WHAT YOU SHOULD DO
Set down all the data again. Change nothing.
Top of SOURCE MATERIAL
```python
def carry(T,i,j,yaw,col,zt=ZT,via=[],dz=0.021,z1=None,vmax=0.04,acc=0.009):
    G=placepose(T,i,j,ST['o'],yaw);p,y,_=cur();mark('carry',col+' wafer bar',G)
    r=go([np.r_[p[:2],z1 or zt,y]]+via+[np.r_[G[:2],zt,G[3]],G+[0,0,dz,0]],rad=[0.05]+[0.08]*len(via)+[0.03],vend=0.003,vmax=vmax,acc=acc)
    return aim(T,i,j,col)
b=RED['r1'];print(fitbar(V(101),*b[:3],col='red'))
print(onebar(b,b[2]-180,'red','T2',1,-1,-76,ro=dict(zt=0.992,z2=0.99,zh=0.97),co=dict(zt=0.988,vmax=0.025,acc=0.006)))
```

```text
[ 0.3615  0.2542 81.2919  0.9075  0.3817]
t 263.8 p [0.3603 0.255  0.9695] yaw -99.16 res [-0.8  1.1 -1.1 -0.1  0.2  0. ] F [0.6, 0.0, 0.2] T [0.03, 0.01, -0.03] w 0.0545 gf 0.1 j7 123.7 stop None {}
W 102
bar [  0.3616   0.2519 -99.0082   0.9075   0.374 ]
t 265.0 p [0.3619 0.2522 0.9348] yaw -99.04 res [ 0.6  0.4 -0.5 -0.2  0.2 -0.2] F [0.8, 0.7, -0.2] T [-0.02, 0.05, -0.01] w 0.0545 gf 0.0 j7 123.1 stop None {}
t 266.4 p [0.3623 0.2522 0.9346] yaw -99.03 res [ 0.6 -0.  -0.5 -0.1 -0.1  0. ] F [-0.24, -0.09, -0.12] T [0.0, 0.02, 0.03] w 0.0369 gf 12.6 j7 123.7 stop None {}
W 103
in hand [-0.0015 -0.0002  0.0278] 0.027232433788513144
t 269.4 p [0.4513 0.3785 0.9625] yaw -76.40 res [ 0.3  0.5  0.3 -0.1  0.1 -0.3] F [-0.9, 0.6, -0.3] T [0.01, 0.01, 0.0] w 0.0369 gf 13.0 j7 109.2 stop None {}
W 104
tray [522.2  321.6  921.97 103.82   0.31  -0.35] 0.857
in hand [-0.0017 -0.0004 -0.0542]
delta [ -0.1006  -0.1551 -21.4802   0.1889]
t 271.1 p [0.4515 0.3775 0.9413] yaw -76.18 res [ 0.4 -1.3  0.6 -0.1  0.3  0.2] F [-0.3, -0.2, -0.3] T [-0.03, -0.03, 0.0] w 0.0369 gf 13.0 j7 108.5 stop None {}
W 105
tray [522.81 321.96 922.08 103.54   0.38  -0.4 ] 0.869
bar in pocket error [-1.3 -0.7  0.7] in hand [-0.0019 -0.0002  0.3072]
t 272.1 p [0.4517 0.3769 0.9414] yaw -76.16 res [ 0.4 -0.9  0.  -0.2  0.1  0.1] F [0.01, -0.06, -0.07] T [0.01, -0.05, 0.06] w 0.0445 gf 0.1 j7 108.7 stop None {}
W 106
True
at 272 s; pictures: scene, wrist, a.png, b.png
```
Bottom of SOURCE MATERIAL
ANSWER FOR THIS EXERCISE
```python
def carry(T,i,j,yaw,col,zt=ZT,via=[],dz=0.021,z1=None,vmax=0.04,acc=0.009):
    G=placepose(T,i,j,ST['o'],yaw);p,y,_=cur();mark('carry',col+' wafer bar',G)
    r=go([np.r_[p[:2],z1 or zt,y]]+via+[np.r_[G[:2],zt,G[3]],G+[0,0,dz,0]],rad=[0.05]+[0.08]*len(via)+[0.03],vend=0.003,vmax=vmax,acc=acc)
    return aim(T,i,j,col)
b=RED['r1'];print(fitbar(V(101),*b[:3],col='red'))
print(onebar(b,b[2]-180,'red','T2',1,-1,-76,ro=dict(zt=0.992,z2=0.99,zh=0.97),co=dict(zt=0.988,vmax=0.025,acc=0.006)))
```

```text
[ 0.3615  0.2542 81.2919  0.9075  0.3817]
t 263.8 p [0.3603 0.255  0.9695] yaw -99.16 res [-0.8  1.1 -1.1 -0.1  0.2  0. ] F [0.6, 0.0, 0.2] T [0.03, 0.01, -0.03] w 0.0545 gf 0.1 j7 123.7 stop None {}
W 102
bar [  0.3616   0.2519 -99.0082   0.9075   0.374 ]
t 265.0 p [0.3619 0.2522 0.9348] yaw -99.04 res [ 0.6  0.4 -0.5 -0.2  0.2 -0.2] F [0.8, 0.7, -0.2] T [-0.02, 0.05, -0.01] w 0.0545 gf 0.0 j7 123.1 stop None {}
t 266.4 p [0.3623 0.2522 0.9346] yaw -99.03 res [ 0.6 -0.  -0.5 -0.1 -0.1  0. ] F [-0.24, -0.09, -0.12] T [0.0, 0.02, 0.03] w 0.0369 gf 12.6 j7 123.7 stop None {}
W 103
in hand [-0.0015 -0.0002  0.0278] 0.027232433788513144
t 269.4 p [0.4513 0.3785 0.9625] yaw -76.40 res [ 0.3  0.5  0.3 -0.1  0.1 -0.3] F [-0.9, 0.6, -0.3] T [0.01, 0.01, 0.0] w 0.0369 gf 13.0 j7 109.2 stop None {}
W 104
tray [522.2  321.6  921.97 103.82   0.31  -0.35] 0.857
in hand [-0.0017 -0.0004 -0.0542]
delta [ -0.1006  -0.1551 -21.4802   0.1889]
t 271.1 p [0.4515 0.3775 0.9413] yaw -76.18 res [ 0.4 -1.3  0.6 -0.1  0.3  0.2] F [-0.3, -0.2, -0.3] T [-0.03, -0.03, 0.0] w 0.0369 gf 13.0 j7 108.5 stop None {}
W 105
tray [522.81 321.96 922.08 103.54   0.38  -0.4 ] 0.869
bar in pocket error [-1.3 -0.7  0.7] in hand [-0.0019 -0.0002  0.3072]
t 272.1 p [0.4517 0.3769 0.9414] yaw -76.16 res [ 0.4 -0.9  0.  -0.2  0.1  0.1] F [0.01, -0.06, -0.07] T [0.01, -0.05, 0.06] w 0.0445 gf 0.1 j7 108.7 stop None {}
W 106
True
at 272 s; pictures: scene, wrist, a.png, b.png
```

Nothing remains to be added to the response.